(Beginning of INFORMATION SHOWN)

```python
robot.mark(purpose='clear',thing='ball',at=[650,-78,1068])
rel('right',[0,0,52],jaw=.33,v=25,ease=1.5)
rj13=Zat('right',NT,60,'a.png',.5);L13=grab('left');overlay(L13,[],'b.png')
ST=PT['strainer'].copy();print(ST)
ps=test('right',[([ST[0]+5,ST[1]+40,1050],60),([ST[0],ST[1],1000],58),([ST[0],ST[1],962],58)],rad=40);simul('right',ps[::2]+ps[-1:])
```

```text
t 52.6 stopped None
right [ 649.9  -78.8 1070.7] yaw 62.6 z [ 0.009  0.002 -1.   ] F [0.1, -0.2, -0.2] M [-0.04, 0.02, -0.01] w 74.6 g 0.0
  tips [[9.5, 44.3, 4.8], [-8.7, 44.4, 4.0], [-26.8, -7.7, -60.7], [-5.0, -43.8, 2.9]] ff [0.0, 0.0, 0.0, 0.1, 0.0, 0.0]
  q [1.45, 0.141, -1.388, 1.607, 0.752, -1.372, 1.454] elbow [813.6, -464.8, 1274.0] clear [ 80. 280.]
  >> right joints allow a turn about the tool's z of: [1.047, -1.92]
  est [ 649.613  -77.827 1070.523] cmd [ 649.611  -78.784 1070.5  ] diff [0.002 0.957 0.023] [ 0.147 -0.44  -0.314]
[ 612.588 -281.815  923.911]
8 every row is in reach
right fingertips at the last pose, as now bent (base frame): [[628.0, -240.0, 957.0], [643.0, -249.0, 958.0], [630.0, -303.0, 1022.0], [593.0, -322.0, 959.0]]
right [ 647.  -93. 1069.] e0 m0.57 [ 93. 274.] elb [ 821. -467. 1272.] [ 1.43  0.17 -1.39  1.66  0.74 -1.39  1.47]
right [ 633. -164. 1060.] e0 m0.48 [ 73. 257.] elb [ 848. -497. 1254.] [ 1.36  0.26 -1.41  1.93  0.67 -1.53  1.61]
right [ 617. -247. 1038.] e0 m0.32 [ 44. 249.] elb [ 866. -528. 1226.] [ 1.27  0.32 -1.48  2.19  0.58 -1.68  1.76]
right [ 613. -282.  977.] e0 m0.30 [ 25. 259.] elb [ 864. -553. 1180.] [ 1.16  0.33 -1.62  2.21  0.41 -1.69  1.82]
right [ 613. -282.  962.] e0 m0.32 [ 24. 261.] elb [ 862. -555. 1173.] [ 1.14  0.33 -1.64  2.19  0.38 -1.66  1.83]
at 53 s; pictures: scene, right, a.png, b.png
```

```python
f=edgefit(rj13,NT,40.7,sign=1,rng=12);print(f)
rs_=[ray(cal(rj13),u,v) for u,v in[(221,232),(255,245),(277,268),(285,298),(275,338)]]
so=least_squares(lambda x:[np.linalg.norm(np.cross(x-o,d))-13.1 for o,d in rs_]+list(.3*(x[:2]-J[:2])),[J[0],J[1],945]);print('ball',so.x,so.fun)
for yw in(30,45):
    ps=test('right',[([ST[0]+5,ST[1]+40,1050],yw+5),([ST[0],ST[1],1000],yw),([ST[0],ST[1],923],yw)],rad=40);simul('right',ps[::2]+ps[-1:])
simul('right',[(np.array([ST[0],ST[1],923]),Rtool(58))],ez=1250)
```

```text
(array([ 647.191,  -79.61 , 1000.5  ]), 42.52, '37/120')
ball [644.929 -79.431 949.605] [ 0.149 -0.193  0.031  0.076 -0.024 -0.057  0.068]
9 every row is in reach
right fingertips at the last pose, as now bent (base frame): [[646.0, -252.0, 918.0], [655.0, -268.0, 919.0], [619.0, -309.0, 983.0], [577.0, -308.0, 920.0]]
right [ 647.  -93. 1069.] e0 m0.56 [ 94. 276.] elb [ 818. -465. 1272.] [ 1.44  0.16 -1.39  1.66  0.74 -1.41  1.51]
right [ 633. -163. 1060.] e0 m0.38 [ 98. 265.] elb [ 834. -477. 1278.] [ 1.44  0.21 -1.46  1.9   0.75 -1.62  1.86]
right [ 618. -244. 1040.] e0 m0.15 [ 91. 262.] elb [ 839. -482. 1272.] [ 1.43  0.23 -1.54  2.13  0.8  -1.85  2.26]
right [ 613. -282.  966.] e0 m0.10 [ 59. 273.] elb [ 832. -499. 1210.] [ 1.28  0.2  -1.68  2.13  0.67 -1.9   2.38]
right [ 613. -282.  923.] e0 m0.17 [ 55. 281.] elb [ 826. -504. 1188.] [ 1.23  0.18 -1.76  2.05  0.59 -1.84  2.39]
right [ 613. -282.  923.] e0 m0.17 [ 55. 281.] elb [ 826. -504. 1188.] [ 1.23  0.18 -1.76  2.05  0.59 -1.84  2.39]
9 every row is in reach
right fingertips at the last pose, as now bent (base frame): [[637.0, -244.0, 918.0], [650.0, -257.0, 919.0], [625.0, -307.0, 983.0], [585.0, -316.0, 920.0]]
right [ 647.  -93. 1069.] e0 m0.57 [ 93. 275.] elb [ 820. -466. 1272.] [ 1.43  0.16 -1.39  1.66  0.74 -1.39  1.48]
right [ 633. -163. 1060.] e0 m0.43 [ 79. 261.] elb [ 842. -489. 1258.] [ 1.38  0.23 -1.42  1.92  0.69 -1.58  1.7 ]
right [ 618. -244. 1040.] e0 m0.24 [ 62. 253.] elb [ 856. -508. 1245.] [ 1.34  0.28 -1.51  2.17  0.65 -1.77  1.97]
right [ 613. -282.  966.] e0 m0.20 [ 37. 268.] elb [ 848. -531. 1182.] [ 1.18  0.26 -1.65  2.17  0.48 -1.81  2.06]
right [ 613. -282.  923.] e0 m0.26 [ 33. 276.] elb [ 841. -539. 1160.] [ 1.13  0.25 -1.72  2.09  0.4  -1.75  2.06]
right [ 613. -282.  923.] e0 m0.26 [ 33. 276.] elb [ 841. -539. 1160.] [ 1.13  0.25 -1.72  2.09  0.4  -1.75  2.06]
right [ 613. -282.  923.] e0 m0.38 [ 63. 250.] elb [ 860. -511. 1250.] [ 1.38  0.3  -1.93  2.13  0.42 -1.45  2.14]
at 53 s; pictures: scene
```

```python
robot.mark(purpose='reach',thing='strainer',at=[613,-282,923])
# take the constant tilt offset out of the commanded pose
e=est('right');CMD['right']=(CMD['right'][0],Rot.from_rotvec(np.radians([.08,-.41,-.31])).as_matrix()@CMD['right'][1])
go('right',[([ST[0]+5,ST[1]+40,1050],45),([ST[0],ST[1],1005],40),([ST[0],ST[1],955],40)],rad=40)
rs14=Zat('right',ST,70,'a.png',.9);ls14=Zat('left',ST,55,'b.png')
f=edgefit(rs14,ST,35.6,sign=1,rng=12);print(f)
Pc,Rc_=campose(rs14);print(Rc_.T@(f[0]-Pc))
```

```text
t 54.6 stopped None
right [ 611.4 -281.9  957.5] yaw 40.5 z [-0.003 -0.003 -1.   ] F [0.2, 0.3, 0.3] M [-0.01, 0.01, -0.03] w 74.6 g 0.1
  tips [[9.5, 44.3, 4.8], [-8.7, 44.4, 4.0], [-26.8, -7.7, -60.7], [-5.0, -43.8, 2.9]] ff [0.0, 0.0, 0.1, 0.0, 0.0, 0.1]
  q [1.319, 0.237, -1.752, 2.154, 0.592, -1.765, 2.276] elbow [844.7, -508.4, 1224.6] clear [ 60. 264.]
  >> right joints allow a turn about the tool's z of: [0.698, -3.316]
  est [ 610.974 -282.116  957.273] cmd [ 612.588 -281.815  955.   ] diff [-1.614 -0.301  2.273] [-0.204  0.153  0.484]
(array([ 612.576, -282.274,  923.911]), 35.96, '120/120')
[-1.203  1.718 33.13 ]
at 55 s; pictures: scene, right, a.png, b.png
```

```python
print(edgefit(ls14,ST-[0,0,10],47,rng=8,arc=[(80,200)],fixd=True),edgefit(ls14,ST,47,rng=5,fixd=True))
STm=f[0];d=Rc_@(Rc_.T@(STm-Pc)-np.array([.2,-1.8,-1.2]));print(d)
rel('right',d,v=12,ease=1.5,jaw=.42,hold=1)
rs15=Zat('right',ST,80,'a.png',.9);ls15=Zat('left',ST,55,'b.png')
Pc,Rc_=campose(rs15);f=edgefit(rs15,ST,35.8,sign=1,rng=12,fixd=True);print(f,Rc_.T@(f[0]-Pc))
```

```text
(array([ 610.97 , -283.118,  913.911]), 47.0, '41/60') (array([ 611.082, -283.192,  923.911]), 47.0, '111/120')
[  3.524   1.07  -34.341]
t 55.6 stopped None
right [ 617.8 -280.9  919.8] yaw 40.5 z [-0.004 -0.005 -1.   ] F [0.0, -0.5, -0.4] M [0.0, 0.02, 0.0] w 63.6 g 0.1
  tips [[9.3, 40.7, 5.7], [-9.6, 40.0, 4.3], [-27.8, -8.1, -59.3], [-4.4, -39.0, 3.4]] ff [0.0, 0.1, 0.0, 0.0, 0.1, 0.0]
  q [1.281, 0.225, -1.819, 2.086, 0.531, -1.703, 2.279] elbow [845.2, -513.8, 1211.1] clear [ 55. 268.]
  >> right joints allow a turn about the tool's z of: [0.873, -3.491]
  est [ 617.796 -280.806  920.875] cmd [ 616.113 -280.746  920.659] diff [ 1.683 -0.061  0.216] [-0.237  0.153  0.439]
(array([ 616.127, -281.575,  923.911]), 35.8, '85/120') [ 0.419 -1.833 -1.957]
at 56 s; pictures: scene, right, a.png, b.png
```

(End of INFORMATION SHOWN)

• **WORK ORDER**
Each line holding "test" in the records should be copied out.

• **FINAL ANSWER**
ps=test('right',[([ST[0]+5,ST[1]+40,1050],60),([ST[0],ST[1],1000],58),([ST[0],ST[1],962],58)],rad=40);simul('right',ps[::2]+ps[-1:])
    ps=test('right',[([ST[0]+5,ST[1]+40,1050],yw+5),([ST[0],ST[1],1000],yw),([ST[0],ST[1],923],yw)],rad=40);simul('right',ps[::2]+ps[-1:])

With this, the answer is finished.